Prof. Dr. Ute Schepers, Abteilungsleiterin Chemische Biologie am Karlsruher Institut für Technologie. Bild KIT
Weltweit experimentieren mehr und mehr Forschergruppen, Pharmafirmen und Start-ups mit 3D-Biodruckern, um aus menschlichen Zellen Gewebe oder ganze Organe herzustellen. Aus einer kleinen Hautprobe oder etwas Nabelschnur-Blut lassen sich im Labor Stammzellen gewinnen, die sich in andere Zelltypen umwandeln lassen. Daraus entsteht dann jeweils das gewünschte Gewebe.
Einige Hürden aber gilt es noch zu meistern: Die KIT-Forschenden um Ute Schepers etwa testen nun zusammen mit Klinikern an OP-Trainergeräten, wie Herzklappen aus dem 3D-Bioprinter mit den chemisch-physikalischen Bedingungen zurechtkommen, die im menschlichen Körper vorherrschen. Ute Schepers ist zuversichtlich. „Ersatzteile aus dem 3D-Biodrucker könnten in der Humanmedizin zum Standard werden“, sagt sie: im Fall von Herzklappen bereits in fünf bis zehn Jahren. Mittelfristig sollen auch ganze Herzen im Drucker entstehen.
Schepers hat noch eine weitere Anwendung ihrer Forschung im Blick: An Mini-Organen aus dem 3D-Drucker können Wirkstoffe für die Medizin getestet werden. „Bereits heute lassen sich auf diese Weise Tierversuche vermeiden oder zumindest reduzieren“, sagt die Biochemikerin. „Und für die Zukunft sehe ich da gewaltiges Potenzial.“ Ein zusätzlicher Vorteil von solchen Abklärungen auf der Basis von Gewebe aus dem Biodrucker: Immer deutlicher wird in der Medizin, dass Wirkstoffe und Medikamente nicht bei allen Menschen die gleichen Effekte erzielen.

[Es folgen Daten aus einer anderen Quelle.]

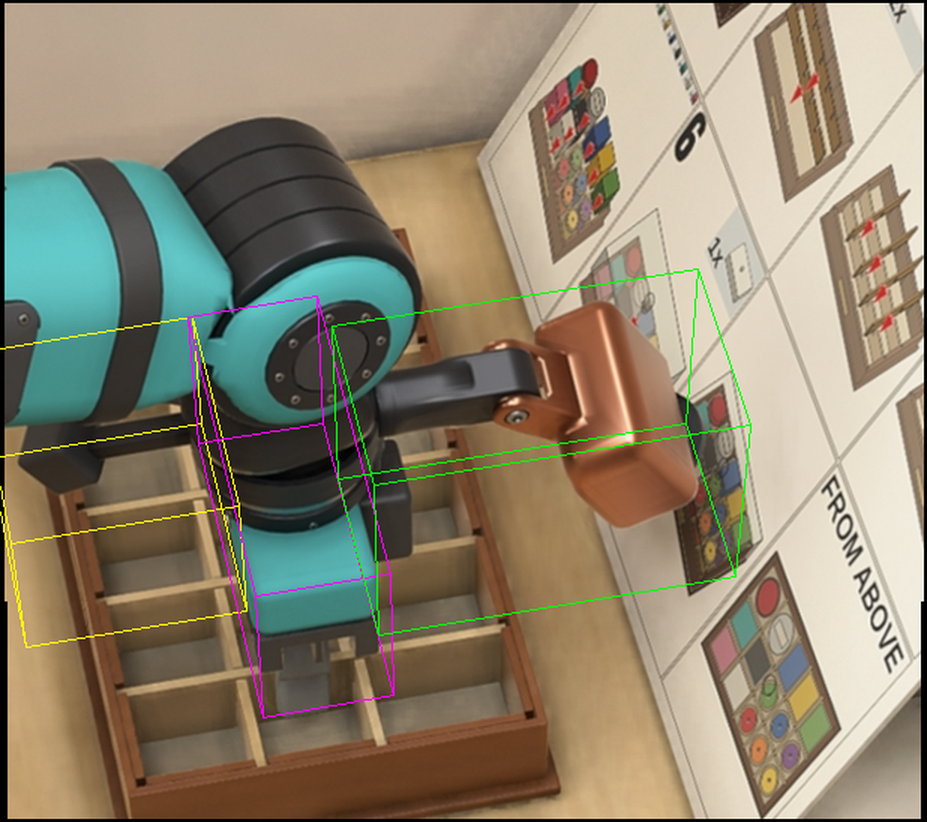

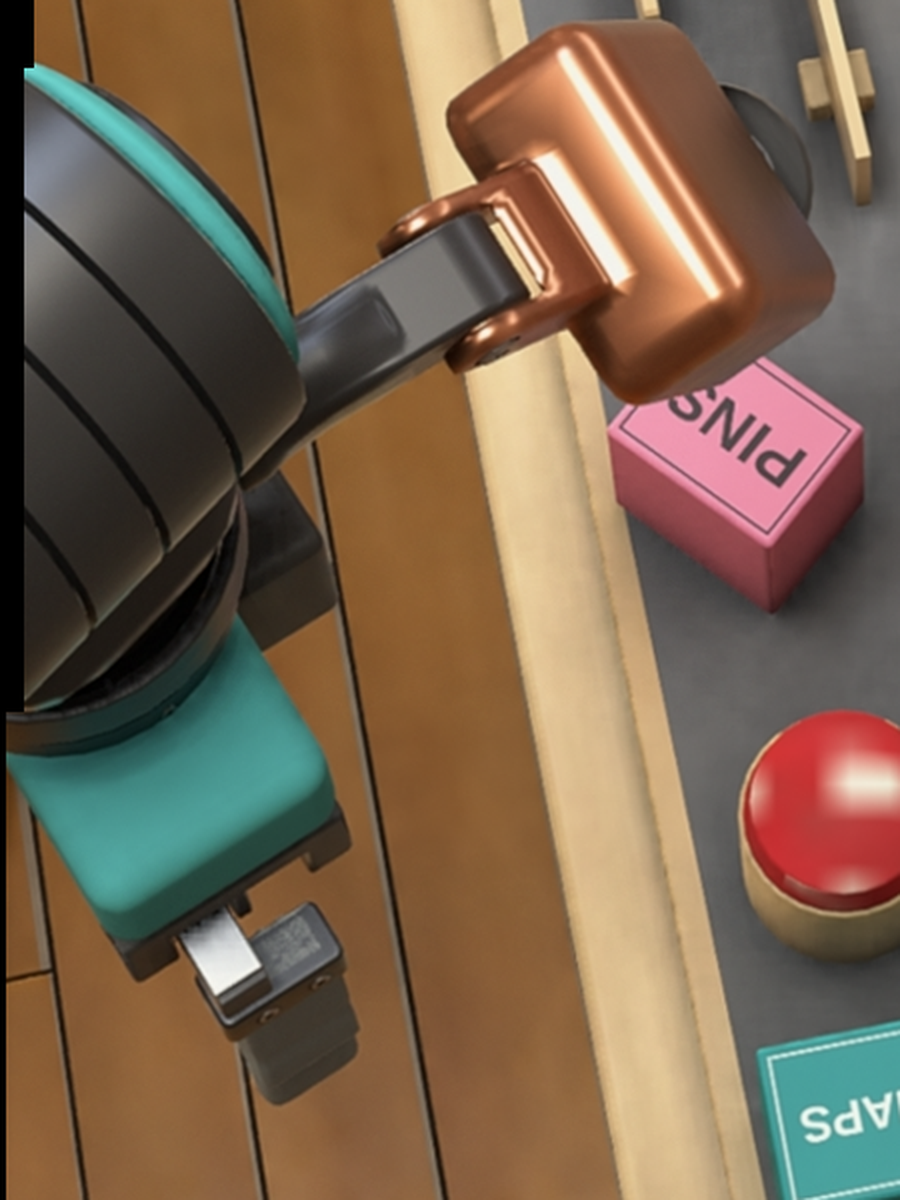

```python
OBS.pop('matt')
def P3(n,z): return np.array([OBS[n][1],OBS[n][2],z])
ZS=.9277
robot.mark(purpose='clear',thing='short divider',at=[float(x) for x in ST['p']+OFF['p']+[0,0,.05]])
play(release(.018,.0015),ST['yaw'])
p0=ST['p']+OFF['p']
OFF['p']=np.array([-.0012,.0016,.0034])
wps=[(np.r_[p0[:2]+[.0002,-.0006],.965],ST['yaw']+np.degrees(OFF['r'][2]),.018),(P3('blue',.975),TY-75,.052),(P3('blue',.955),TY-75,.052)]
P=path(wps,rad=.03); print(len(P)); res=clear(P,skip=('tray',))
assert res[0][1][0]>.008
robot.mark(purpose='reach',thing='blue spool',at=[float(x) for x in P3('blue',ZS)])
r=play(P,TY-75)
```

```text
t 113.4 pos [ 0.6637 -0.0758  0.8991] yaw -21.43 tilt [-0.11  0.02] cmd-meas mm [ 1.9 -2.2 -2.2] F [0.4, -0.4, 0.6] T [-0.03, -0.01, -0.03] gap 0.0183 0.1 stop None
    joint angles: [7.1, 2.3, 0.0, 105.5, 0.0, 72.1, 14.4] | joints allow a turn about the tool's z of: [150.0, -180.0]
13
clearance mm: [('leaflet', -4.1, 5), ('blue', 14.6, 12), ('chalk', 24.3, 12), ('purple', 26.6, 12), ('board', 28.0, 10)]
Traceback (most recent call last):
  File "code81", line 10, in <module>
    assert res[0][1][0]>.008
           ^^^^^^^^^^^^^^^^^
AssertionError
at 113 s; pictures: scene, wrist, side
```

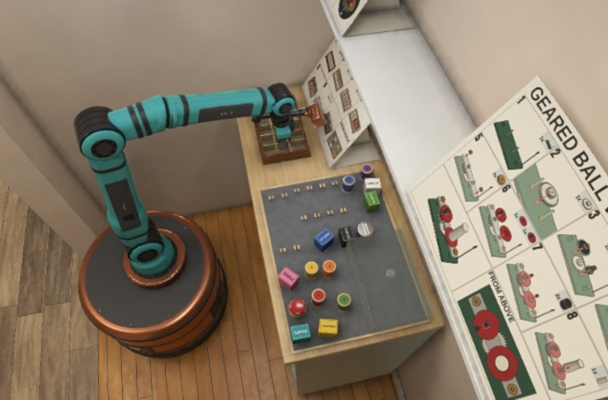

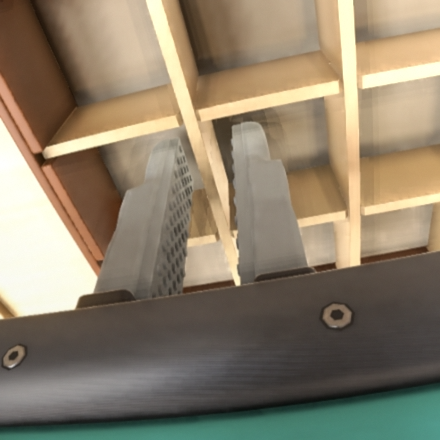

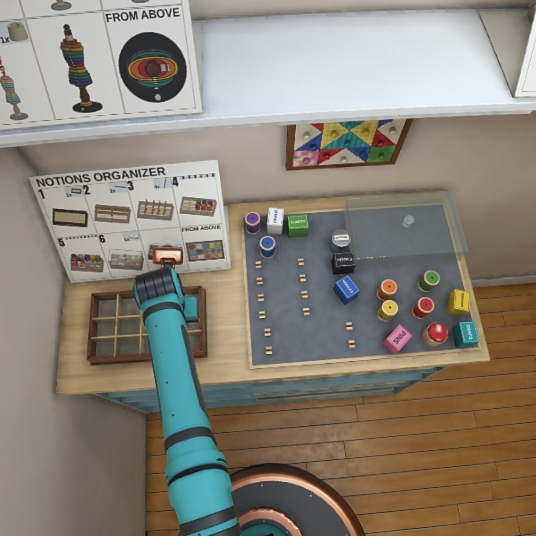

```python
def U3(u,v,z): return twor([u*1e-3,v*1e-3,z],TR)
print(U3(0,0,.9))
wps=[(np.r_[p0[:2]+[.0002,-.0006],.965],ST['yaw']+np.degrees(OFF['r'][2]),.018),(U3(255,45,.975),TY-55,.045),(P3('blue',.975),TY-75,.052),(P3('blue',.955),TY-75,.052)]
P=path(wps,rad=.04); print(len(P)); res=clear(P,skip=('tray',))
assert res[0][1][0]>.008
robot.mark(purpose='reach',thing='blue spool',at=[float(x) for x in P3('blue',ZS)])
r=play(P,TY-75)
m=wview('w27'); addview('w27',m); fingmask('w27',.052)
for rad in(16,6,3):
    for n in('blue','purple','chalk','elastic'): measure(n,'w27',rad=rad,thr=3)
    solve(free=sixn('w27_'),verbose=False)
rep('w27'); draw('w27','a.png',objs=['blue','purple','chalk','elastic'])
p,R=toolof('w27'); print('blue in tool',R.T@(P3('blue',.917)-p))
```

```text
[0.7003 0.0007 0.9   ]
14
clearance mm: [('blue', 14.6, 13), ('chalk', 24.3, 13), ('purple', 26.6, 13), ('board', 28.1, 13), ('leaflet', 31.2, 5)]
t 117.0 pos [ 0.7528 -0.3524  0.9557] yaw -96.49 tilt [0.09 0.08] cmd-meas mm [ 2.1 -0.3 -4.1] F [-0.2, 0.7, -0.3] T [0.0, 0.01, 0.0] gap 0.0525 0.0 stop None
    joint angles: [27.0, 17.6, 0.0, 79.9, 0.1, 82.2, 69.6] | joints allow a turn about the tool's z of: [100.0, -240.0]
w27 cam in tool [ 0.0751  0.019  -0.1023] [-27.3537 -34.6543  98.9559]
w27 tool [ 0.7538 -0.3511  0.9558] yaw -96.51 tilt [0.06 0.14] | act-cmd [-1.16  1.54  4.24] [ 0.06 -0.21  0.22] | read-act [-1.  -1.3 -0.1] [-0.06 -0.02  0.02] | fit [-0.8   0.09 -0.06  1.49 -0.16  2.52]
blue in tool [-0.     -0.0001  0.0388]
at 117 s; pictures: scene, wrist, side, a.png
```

Insbesondere individuelle Unterschiede im Erbgut scheinen dafür ausschlaggebend zu sein. An aus Biotinte gedruckten Mini-Organ-Systemen aber - die ja die Körperzellen einer Person enthalten - lässt sich schnell und gezielt testen, welche Arzneien genau bei dieser Person besonders effizient helfen. Sei es bei Nierenleiden, Herzrhythmusstörungen oder einer Krebserkrankung.